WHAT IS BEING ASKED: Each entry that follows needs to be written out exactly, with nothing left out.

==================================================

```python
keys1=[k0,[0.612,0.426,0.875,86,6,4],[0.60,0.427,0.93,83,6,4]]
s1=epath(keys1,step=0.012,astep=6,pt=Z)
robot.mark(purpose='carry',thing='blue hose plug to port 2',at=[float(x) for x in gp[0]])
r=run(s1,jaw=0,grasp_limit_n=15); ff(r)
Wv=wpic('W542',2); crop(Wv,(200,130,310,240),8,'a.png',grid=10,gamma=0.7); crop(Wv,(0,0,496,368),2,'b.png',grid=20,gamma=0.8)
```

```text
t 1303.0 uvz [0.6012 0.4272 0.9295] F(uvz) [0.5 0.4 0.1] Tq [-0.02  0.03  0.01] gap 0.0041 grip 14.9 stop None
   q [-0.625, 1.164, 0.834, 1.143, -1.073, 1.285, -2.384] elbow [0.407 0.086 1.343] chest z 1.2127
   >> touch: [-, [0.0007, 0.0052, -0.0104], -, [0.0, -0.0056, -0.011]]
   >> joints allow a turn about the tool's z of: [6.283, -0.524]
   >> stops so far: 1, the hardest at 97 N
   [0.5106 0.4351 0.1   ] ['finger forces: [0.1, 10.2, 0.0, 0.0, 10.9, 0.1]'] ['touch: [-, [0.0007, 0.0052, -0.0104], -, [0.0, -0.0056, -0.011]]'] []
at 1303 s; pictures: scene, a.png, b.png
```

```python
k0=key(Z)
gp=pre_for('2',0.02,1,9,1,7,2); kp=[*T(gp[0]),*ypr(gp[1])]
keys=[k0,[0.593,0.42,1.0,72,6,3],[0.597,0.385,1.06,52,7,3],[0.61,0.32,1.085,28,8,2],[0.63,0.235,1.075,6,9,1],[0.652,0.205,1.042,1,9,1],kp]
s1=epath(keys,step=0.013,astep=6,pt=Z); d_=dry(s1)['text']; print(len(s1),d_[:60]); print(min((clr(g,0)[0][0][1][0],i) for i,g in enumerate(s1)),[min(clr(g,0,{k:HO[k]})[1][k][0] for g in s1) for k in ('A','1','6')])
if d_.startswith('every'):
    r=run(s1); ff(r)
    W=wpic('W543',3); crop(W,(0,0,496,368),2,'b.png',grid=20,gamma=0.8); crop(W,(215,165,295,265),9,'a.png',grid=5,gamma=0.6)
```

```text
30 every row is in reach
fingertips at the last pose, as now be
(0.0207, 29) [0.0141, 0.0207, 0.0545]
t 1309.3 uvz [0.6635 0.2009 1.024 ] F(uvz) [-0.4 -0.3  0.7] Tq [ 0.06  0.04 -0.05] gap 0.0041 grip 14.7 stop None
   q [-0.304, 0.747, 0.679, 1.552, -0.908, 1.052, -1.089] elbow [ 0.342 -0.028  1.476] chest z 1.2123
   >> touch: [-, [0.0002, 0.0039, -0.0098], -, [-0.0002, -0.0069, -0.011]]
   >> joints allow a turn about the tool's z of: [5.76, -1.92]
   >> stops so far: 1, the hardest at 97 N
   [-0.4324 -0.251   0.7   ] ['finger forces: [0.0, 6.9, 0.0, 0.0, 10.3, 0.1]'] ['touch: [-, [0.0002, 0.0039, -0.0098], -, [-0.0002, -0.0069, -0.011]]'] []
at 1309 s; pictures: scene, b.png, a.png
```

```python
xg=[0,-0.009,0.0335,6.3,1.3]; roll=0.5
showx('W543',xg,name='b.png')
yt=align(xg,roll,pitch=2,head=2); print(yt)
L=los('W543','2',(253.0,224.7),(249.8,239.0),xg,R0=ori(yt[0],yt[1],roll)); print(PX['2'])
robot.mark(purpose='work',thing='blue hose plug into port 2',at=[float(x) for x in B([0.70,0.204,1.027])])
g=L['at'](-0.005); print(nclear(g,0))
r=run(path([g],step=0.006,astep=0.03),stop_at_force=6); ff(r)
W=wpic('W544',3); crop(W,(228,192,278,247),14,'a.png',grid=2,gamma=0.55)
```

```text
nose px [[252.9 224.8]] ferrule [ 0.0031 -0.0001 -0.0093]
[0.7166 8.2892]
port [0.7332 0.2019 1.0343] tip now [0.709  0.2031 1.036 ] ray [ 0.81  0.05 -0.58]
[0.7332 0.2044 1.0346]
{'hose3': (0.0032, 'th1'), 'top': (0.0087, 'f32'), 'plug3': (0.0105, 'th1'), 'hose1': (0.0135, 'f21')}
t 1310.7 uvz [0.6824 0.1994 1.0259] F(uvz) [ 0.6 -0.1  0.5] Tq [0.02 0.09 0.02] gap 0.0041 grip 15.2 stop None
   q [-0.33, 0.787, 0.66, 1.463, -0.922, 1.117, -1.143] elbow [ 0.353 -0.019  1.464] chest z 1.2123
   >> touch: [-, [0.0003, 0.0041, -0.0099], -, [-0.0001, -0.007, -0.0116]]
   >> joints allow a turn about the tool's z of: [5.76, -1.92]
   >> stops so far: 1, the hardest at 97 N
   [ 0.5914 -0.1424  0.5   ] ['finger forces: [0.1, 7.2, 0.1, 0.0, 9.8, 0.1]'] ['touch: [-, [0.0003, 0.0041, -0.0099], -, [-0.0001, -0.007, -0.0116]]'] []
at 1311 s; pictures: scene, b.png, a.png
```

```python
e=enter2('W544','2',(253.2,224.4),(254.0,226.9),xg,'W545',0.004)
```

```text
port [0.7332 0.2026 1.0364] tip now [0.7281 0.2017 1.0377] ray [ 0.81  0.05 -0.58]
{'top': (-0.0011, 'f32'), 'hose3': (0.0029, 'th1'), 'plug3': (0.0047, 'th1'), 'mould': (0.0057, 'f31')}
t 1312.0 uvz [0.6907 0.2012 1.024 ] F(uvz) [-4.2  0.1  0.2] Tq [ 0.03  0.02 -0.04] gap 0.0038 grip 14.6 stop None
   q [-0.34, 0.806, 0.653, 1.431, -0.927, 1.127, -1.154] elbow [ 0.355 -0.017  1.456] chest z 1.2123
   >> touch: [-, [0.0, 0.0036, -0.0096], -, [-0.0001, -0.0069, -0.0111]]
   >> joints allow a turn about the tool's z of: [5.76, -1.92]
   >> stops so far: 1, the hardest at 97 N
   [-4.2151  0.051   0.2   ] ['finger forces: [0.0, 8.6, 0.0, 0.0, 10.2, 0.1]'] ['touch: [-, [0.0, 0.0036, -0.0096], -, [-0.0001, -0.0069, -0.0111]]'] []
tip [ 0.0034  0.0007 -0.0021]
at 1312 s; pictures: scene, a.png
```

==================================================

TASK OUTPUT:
```python
keys1=[k0,[0.612,0.426,0.875,86,6,4],[0.60,0.427,0.93,83,6,4]]
s1=epath(keys1,step=0.012,astep=6,pt=Z)
robot.mark(purpose='carry',thing='blue hose plug to port 2',at=[float(x) for x in gp[0]])
r=run(s1,jaw=0,grasp_limit_n=15); ff(r)
Wv=wpic('W542',2); crop(Wv,(200,130,310,240),8,'a.png',grid=10,gamma=0.7); crop(Wv,(0,0,496,368),2,'b.png',grid=20,gamma=0.8)
```

```text
t 1303.0 uvz [0.6012 0.4272 0.9295] F(uvz) [0.5 0.4 0.1] Tq [-0.02  0.03  0.01] gap 0.0041 grip 14.9 stop None
   q [-0.625, 1.164, 0.834, 1.143, -1.073, 1.285, -2.384] elbow [0.407 0.086 1.343] chest z 1.2127
   >> touch: [-, [0.0007, 0.0052, -0.0104], -, [0.0, -0.0056, -0.011]]
   >> joints allow a turn about the tool's z of: [6.283, -0.524]
   >> stops so far: 1, the hardest at 97 N
   [0.5106 0.4351 0.1   ] ['finger forces: [0.1, 10.2, 0.0, 0.0, 10.9, 0.1]'] ['touch: [-, [0.0007, 0.0052, -0.0104], -, [0.0, -0.0056, -0.011]]'] []
at 1303 s; pictures: scene, a.png, b.png
```

```python
k0=key(Z)
gp=pre_for('2',0.02,1,9,1,7,2); kp=[*T(gp[0]),*ypr(gp[1])]
keys=[k0,[0.593,0.42,1.0,72,6,3],[0.597,0.385,1.06,52,7,3],[0.61,0.32,1.085,28,8,2],[0.63,0.235,1.075,6,9,1],[0.652,0.205,1.042,1,9,1],kp]
s1=epath(keys,step=0.013,astep=6,pt=Z); d_=dry(s1)['text']; print(len(s1),d_[:60]); print(min((clr(g,0)[0][0][1][0],i) for i,g in enumerate(s1)),[min(clr(g,0,{k:HO[k]})[1][k][0] for g in s1) for k in ('A','1','6')])
if d_.startswith('every'):
    r=run(s1); ff(r)
    W=wpic('W543',3); crop(W,(0,0,496,368),2,'b.png',grid=20,gamma=0.8); crop(W,(215,165,295,265),9,'a.png',grid=5,gamma=0.6)
```

```text
30 every row is in reach
fingertips at the last pose, as now be
(0.0207, 29) [0.0141, 0.0207, 0.0545]
t 1309.3 uvz [0.6635 0.2009 1.024 ] F(uvz) [-0.4 -0.3  0.7] Tq [ 0.06  0.04 -0.05] gap 0.0041 grip 14.7 stop None
   q [-0.304, 0.747, 0.679, 1.552, -0.908, 1.052, -1.089] elbow [ 0.342 -0.028  1.476] chest z 1.2123
   >> touch: [-, [0.0002, 0.0039, -0.0098], -, [-0.0002, -0.0069, -0.011]]
   >> joints allow a turn about the tool's z of: [5.76, -1.92]
   >> stops so far: 1, the hardest at 97 N
   [-0.4324 -0.251   0.7   ] ['finger forces: [0.0, 6.9, 0.0, 0.0, 10.3, 0.1]'] ['touch: [-, [0.0002, 0.0039, -0.0098], -, [-0.0002, -0.0069, -0.011]]'] []
at 1309 s; pictures: scene, b.png, a.png
```

```python
xg=[0,-0.009,0.0335,6.3,1.3]; roll=0.5
showx('W543',xg,name='b.png')
yt=align(xg,roll,pitch=2,head=2); print(yt)
L=los('W543','2',(253.0,224.7),(249.8,239.0),xg,R0=ori(yt[0],yt[1],roll)); print(PX['2'])
robot.mark(purpose='work',thing='blue hose plug into port 2',at=[float(x) for x in B([0.70,0.204,1.027])])
g=L['at'](-0.005); print(nclear(g,0))
r=run(path([g],step=0.006,astep=0.03),stop_at_force=6); ff(r)
W=wpic('W544',3); crop(W,(228,192,278,247),14,'a.png',grid=2,gamma=0.55)
```

```text
nose px [[252.9 224.8]] ferrule [ 0.0031 -0.0001 -0.0093]
[0.7166 8.2892]
port [0.7332 0.2019 1.0343] tip now [0.709  0.2031 1.036 ] ray [ 0.81  0.05 -0.58]
[0.7332 0.2044 1.0346]
{'hose3': (0.0032, 'th1'), 'top': (0.0087, 'f32'), 'plug3': (0.0105, 'th1'), 'hose1': (0.0135, 'f21')}
t 1310.7 uvz [0.6824 0.1994 1.0259] F(uvz) [ 0.6 -0.1  0.5] Tq [0.02 0.09 0.02] gap 0.0041 grip 15.2 stop None
   q [-0.33, 0.787, 0.66, 1.463, -0.922, 1.117, -1.143] elbow [ 0.353 -0.019  1.464] chest z 1.2123
   >> touch: [-, [0.0003, 0.0041, -0.0099], -, [-0.0001, -0.007, -0.0116]]
   >> joints allow a turn about the tool's z of: [5.76, -1.92]
   >> stops so far: 1, the hardest at 97 N
   [ 0.5914 -0.1424  0.5   ] ['finger forces: [0.1, 7.2, 0.1, 0.0, 9.8, 0.1]'] ['touch: [-, [0.0003, 0.0041, -0.0099], -, [-0.0001, -0.007, -0.0116]]'] []
at 1311 s; pictures: scene, b.png, a.png
```

```python
e=enter2('W544','2',(253.2,224.4),(254.0,226.9),xg,'W545',0.004)
```

```text
port [0.7332 0.2026 1.0364] tip now [0.7281 0.2017 1.0377] ray [ 0.81  0.05 -0.58]
{'top': (-0.0011, 'f32'), 'hose3': (0.0029, 'th1'), 'plug3': (0.0047, 'th1'), 'mould': (0.0057, 'f31')}
t 1312.0 uvz [0.6907 0.2012 1.024 ] F(uvz) [-4.2  0.1  0.2] Tq [ 0.03  0.02 -0.04] gap 0.0038 grip 14.6 stop None
   q [-0.34, 0.806, 0.653, 1.431, -0.927, 1.127, -1.154] elbow [ 0.355 -0.017  1.456] chest z 1.2123
   >> touch: [-, [0.0, 0.0036, -0.0096], -, [-0.0001, -0.0069, -0.0111]]
   >> joints allow a turn about the tool's z of: [5.76, -1.92]
   >> stops so far: 1, the hardest at 97 N
   [-4.2151  0.051   0.2   ] ['finger forces: [0.0, 8.6, 0.0, 0.0, 10.2, 0.1]'] ['touch: [-, [0.0, 0.0036, -0.0096], -, [-0.0001, -0.0069, -0.0111]]'] []
tip [ 0.0034  0.0007 -0.0021]
at 1312 s; pictures: scene, a.png
```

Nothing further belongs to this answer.